他的声音带著压抑的欲望和一丝不易察觉的委屈。
被自己的珍宝关在门外?
这感觉糟糕透了。
“谁跟你闹了?”
德拉科哼了一声,之前那副温顺诱惑的模样消失得无影无踪,又变回了那个被宠坏的小少爷,只是此刻更多了几分算计得逞的得意。

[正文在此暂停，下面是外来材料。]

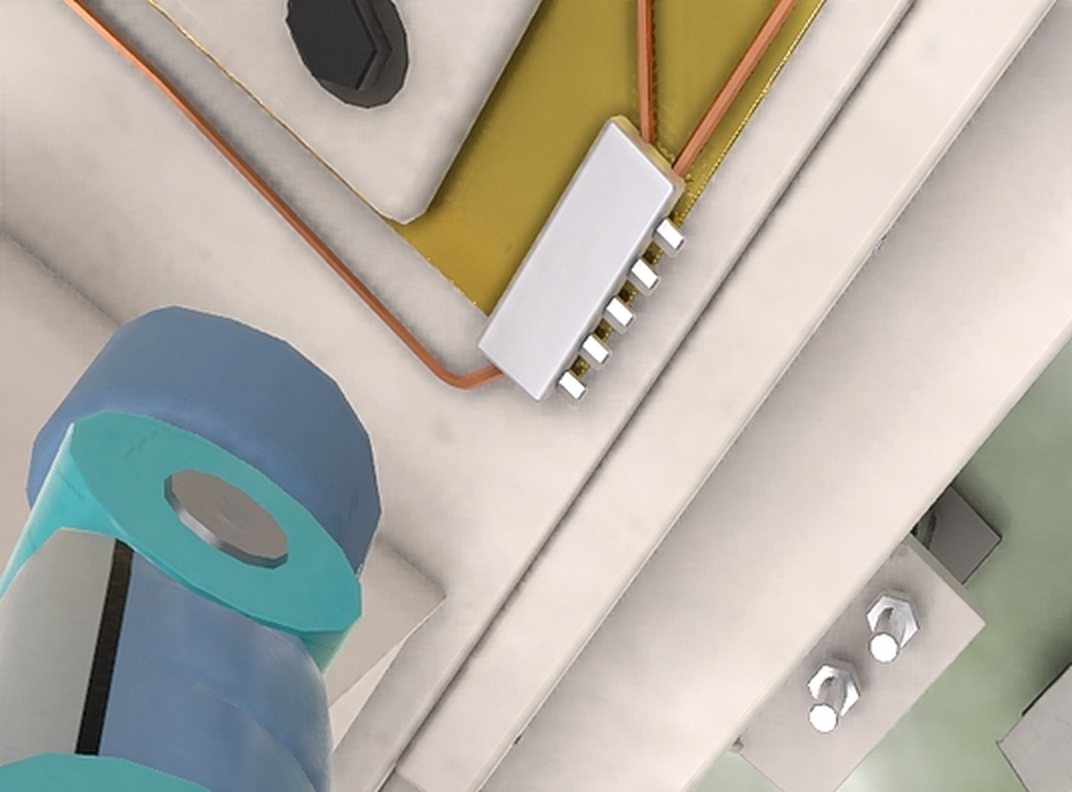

“我很不爽!尤其是那些关於你『扶我父亲『腰的精彩评论。”
他特意加重了“扶”和“腰”两个字,灰眸中醋意翻涌,却又硬生生被一种“我必须惩罚你”的架势盖住。
埃德蒙瞬间明白了。
原来之前的温顺,都是为了此刻的“惩罚”做的铺垫。
他的小龙,不仅吃醋,还学会了用这种方式来“报復”。
“就为那个?”
埃德蒙试图解释,声音因为欲望和无奈而更加低沉,
“那只是……”
“我不管那是什么!”
德拉科打断他,语气骄横,但耳根却不受控制地泛红,
“反正我不高兴了。你,埃德蒙·布莱克,今晚不许进臥室!”
他顿了顿,似乎觉得还不够,又哼哼唧唧地补充警告,声音却低了下去,带著点色厉內荏,
“你好好反省一下!想想怎么…怎么才能让你的马尔福家主消气!”
说完,他不再给埃德蒙任何辩解或反抗的机会,用力將人往后推了一把,然后迅速闪身进入臥室,
“砰”地一声关上了门,落锁的声音清脆而决绝。
埃德蒙被结结实实地关在了门外,独自站在空旷安静的走廊里,怀里还残留著德拉科的温度和香气,身体的躁动尚未平息,脑子里却是一片无奈的空白。
他看著紧闭的房门,冰蓝色的眼眸中情绪复杂——
有未退的情慾,有被打断的懊恼,但更多的,是一种对房间里那个恃宠而骄、醋劲大发又狡猾无比的小混蛋的、深深的纵容和哭笑不得。
他抬手揉了揉眉心,低嘆一声。
看来,今晚他不仅要去弄清楚礼堂里具体发生了什么“扶腰”事件,还得好好想想,明天该怎么“赎罪”,才能让他的国王陛下“消气”,並且重新获得进入臥室的“权限”。
而门內,德拉科背靠著冰冷的门板,听著外面埃德蒙那一声无奈的嘆息,脸上终於露出了一个毫不掩饰的、狡黠又得意的笑容。
哼,让他也尝尝这种被吊著胃口、求而不得的滋味!
至於明天?
明天再说吧。
反正,他的教父、他的埃迪,总是会来哄他的。
这一点,德拉科·马尔福有著绝对的自信。